そのままソフィアは流れるようにエライザを含めた使用人たちに別れの挨拶を告げ、また会おうと約束を交わした。特にエライザがいなければソフィアがこの七年、チャップマン家で働いてこられなかったかもしれない。それだけ助けられたことが多く、さすがに彼女との別れを辛かった。
『ルイス様がね、いつでも遊びに行っていいって仰ってくださったの。だからソフィア、私たちはまた会えるのよ』
なかなか馬車に乗り込もうとしないソフィアに、エライザは勇気付け、そして心からのありがとうを贈った。あなたがいなければ私はどうなっていたか……。彼女たちはルイスお墨付きの善良な働き口で新しくやり直していく。
「ソフィア、君も彼女たちに会いたくなればいつでも会いに行ったらいい」
「そんな……私はもう十分願いを叶えていただいていますから」
これ以上何を望むというのか。すでに罰が与えられるのではないかというほど自分は恵まれている。ほかにもなどと欲張れば罰が与えられてしまう。

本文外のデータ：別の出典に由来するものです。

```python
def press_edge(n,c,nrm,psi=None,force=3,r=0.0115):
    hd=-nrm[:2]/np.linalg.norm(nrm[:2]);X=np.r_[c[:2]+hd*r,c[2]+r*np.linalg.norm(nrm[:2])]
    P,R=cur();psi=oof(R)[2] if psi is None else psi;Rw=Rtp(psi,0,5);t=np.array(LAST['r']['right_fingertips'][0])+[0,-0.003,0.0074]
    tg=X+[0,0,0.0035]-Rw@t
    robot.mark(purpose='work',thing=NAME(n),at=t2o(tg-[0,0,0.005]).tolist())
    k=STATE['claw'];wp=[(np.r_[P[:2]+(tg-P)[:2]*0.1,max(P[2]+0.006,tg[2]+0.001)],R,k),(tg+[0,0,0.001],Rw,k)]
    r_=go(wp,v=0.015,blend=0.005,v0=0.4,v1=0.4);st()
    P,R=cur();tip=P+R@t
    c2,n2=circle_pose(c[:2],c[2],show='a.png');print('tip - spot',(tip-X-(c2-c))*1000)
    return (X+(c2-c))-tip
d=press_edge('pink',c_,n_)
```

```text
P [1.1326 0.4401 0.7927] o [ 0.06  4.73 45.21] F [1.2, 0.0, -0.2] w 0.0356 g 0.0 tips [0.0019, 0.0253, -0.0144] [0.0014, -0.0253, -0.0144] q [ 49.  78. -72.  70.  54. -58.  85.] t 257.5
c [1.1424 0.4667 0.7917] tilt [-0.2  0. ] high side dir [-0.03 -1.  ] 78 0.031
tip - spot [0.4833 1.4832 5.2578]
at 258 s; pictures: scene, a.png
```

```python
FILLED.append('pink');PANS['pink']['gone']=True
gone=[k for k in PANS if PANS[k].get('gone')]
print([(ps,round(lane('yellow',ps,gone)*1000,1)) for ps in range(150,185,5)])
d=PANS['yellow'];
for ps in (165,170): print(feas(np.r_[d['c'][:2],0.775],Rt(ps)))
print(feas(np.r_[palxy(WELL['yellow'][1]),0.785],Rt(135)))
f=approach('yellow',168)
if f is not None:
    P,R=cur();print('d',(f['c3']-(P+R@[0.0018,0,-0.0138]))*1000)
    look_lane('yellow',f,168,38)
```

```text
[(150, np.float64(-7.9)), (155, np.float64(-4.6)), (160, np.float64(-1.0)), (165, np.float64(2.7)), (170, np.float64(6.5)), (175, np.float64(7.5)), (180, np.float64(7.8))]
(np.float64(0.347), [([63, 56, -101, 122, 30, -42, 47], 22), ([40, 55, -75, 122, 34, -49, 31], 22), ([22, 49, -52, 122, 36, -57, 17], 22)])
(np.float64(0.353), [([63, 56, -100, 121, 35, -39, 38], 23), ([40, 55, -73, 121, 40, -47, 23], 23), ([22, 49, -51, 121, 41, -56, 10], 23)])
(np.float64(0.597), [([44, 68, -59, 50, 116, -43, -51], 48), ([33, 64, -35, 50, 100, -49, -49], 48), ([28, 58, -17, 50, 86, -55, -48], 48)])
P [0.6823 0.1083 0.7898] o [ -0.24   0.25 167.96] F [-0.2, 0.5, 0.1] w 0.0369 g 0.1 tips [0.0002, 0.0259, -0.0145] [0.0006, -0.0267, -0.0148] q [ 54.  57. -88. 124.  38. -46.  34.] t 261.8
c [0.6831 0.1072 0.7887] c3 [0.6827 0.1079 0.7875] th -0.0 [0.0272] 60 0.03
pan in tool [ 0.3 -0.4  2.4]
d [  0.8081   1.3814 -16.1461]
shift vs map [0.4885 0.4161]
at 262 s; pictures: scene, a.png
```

しかしルイスは白銀の髪を肩の上で揺らしソフィアを見つめる。
「君の願いはいくらでも叶えるよ」
それが僕の願いだと、そうつけくわえたルイスに、ソフィアはかっと頬が赤くなる。そんなやさしさなど今まで一度だって与えられたことはない。だからこんなとき、どんな顔をして、どんな言葉を返せば正しいのかソフィアは自身の手元を見るしか選択がなかった。
そんなソフィアを愛おしげな眼差しで慈しむルイス──の隣には、甘い雰囲気にあてられたマージが馬車酔いならぬイチャイチャ酔いに苦しんでいた。
こほん、とわざとらしい咳払いをマージがすると、これまたわざとらしくルイスが「おや、マージ、風邪か?」と憎たらしい顔で聞く。いい加減にしてほしい、とやれやれ顔を引っ込めながらマージは口を開いた。
「それでルイス様、これからどうするおつもりなのですか?」
「どうもこうもソフィアと共に帰る、それだけだ」
「なにがそれだけですか。あなた、今どんなことをやらかそうとしているかご自身で理解されているんですか?」
「そんなかっかしてると魔力を消耗するよ」
「消耗させないでください!」
とんでもない主人を持ったなと、これまで何度頭を抱えてきたか。今回の件に関しては問題が特大級だからか、優秀だと称されるマージでさえもため息が止まらない。
ちらりとソフィアに視線をやれば、だらりと伸びた紅い髪と粗末なメイド服がいっそうみすぼらしい印象を助長させている。髪に艶はなく、パサついている。ここ最近新調したほうきの方がまだ綺麗かもしれない。そして服はつぎはぎだらけであり、あわせの布でなんとか今の形態を保っているようだった。
よりにもよってこの人を婚約者と迎えるなんて。
「あ、あのう……」
マージがソフィアを見定めていると、その当人が申し訳なさそうに身を乗り出した。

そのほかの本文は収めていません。